Au regard des circonstances, sans retenir les considérations générales relatives à une man'uvre dilatoire ou à l'excessive longueur de la procédure pour écarter l'urgence, il résulte de la note circonstanciée, contradictoirement versée au dossier par l'expert-comptable de la SAS du Noireau, M. [T], le 12 juin 2023 que le montant du trop versé entre le loyer facturé et l'indemnité d'occupation au cours de la période 2019-2023 a dégradé fortement la situation financière de la société , qu'au 31 août 2022, le fond de roulement ressortait à ' 96 616 euros, que les fonds propres sont à -573 606 euros ; que le remboursement du trop perçu est selon l'expert- comptable indispensable à la reconstituion du fonds de roulement ; que la perception immédiate de l'indemnité d'occupation permettrait de réduire le montant des charges supportées par la SAS du Noireau qui se trouve encore, selon l'analyse de l'expert comptable, en situation de fragilité au sortir de la période d'observation pour financer ses investissements à long terme.

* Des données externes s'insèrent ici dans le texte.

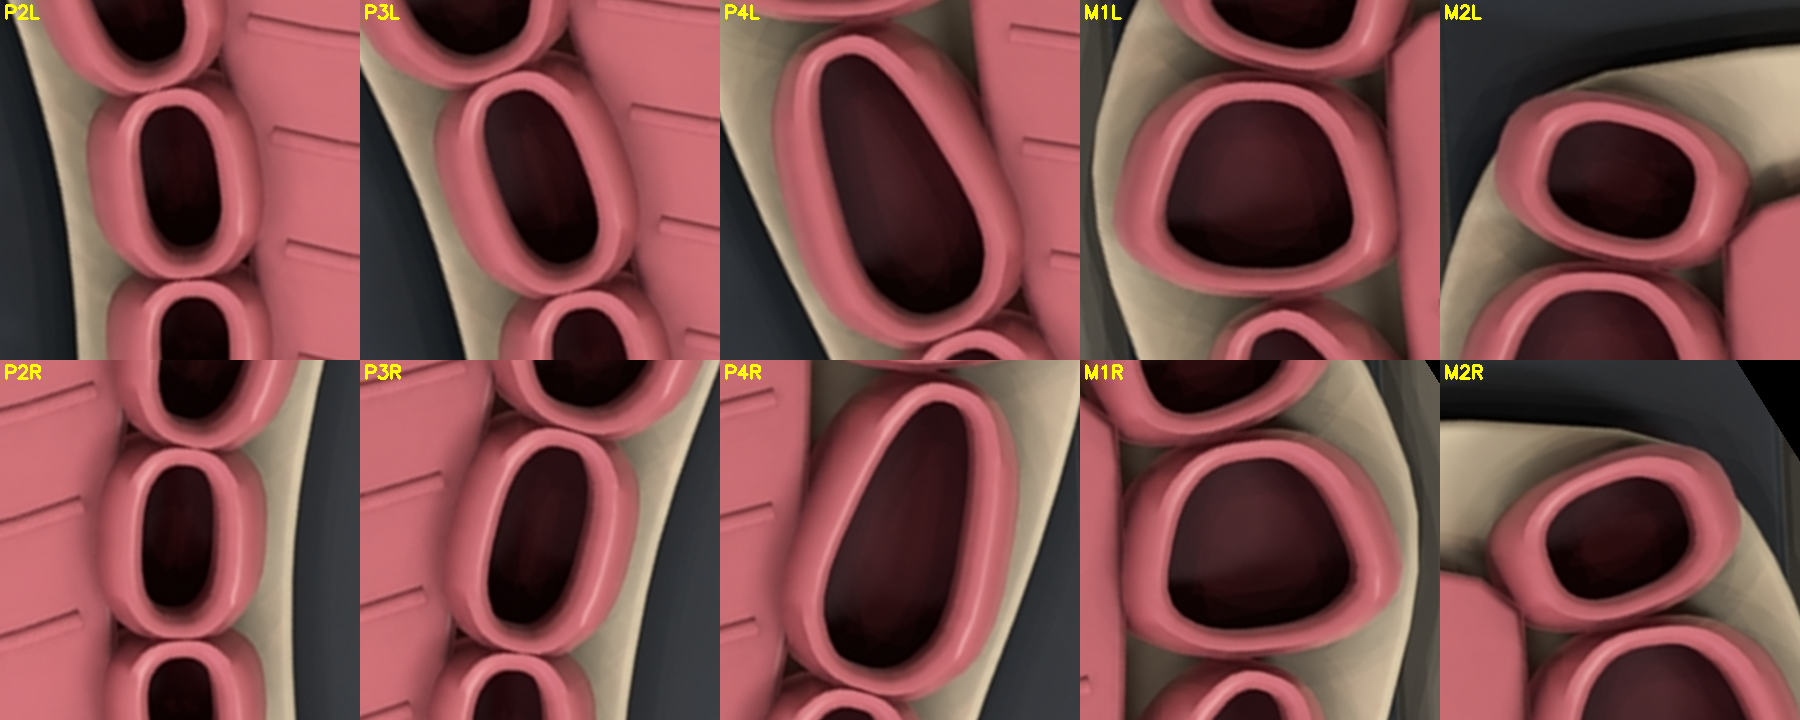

Au regard de ces éléments d'appréciation, l'urgence à assortir la décision déférée devant la cour de l'exécution provisoire est en conséquence suffisamment établie, alors qu'il est relevé par ailleurs que les sociétés défenderesses ne contestent pas le montant du trop perçu en faveur de la société Du Noireau à hauteur de la somme de 943 937,73 euros.
L'exécution provisoire sera ordonnée mais subordonnée toutefois à une inscription conventionnelle de 4ème rang afin de garantir une éventuelle créance de remboursement.

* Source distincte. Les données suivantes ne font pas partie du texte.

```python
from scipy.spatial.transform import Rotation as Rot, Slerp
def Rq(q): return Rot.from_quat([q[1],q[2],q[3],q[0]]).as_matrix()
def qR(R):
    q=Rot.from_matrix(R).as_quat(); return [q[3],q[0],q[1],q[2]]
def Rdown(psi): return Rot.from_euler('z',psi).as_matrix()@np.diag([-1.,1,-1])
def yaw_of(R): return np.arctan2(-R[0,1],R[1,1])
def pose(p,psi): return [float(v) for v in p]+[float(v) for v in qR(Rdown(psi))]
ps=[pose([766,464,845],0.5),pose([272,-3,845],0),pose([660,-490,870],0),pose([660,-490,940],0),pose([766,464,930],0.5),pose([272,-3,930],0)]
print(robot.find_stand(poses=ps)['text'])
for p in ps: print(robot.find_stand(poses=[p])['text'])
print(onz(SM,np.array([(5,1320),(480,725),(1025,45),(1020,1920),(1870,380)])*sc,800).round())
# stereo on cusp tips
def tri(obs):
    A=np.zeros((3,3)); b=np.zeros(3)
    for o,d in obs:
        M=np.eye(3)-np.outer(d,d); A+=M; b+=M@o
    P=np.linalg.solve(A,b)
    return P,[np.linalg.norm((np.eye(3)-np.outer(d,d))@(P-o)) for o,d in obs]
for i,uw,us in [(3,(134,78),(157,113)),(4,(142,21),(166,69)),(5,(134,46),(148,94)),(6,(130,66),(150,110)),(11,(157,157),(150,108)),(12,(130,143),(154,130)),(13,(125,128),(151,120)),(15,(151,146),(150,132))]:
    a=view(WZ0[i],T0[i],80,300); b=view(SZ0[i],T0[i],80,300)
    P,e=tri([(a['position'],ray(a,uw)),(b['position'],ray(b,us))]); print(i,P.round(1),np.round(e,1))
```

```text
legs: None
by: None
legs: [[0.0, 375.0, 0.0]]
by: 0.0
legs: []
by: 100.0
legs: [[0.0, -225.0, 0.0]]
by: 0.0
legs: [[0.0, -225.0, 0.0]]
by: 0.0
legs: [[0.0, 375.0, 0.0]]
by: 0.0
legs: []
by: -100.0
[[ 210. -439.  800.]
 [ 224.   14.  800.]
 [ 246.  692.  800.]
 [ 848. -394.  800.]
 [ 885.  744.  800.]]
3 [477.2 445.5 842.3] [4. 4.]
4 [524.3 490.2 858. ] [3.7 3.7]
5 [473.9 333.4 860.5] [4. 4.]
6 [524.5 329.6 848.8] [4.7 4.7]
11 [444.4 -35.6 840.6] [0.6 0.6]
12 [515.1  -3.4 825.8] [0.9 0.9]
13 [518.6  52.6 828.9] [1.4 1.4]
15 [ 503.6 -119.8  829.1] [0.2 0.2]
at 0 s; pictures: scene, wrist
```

En équité, chacune des parties conservera la charge de ses frais irrépétibles et ses dépens.
PAR CES MOTIFS
Nous Sandra Orus,
Déclarons la société Sas Du Noireau recevable en sa demande ;
Ordonnons l'exécution provisoire du jugement du 2 mai 2023 prononcé par le tribunal judiciaire de Caen ;
Subordonnons le prononcé de l'exécution provisoire du jugement à une inscription conventionnelle de nantissement de 4ème rang sur le fonds de commerce exploité par la société SAS Du Noireau afin de garantir le paiement le cas échéant de la restitution par la société SAS Du Noireau de sommes perçues à tort lors de la restitution des comptes entre les parties ;
Disons que chacune des parties conservera la charge de ses frais irrépétibles et des dépens.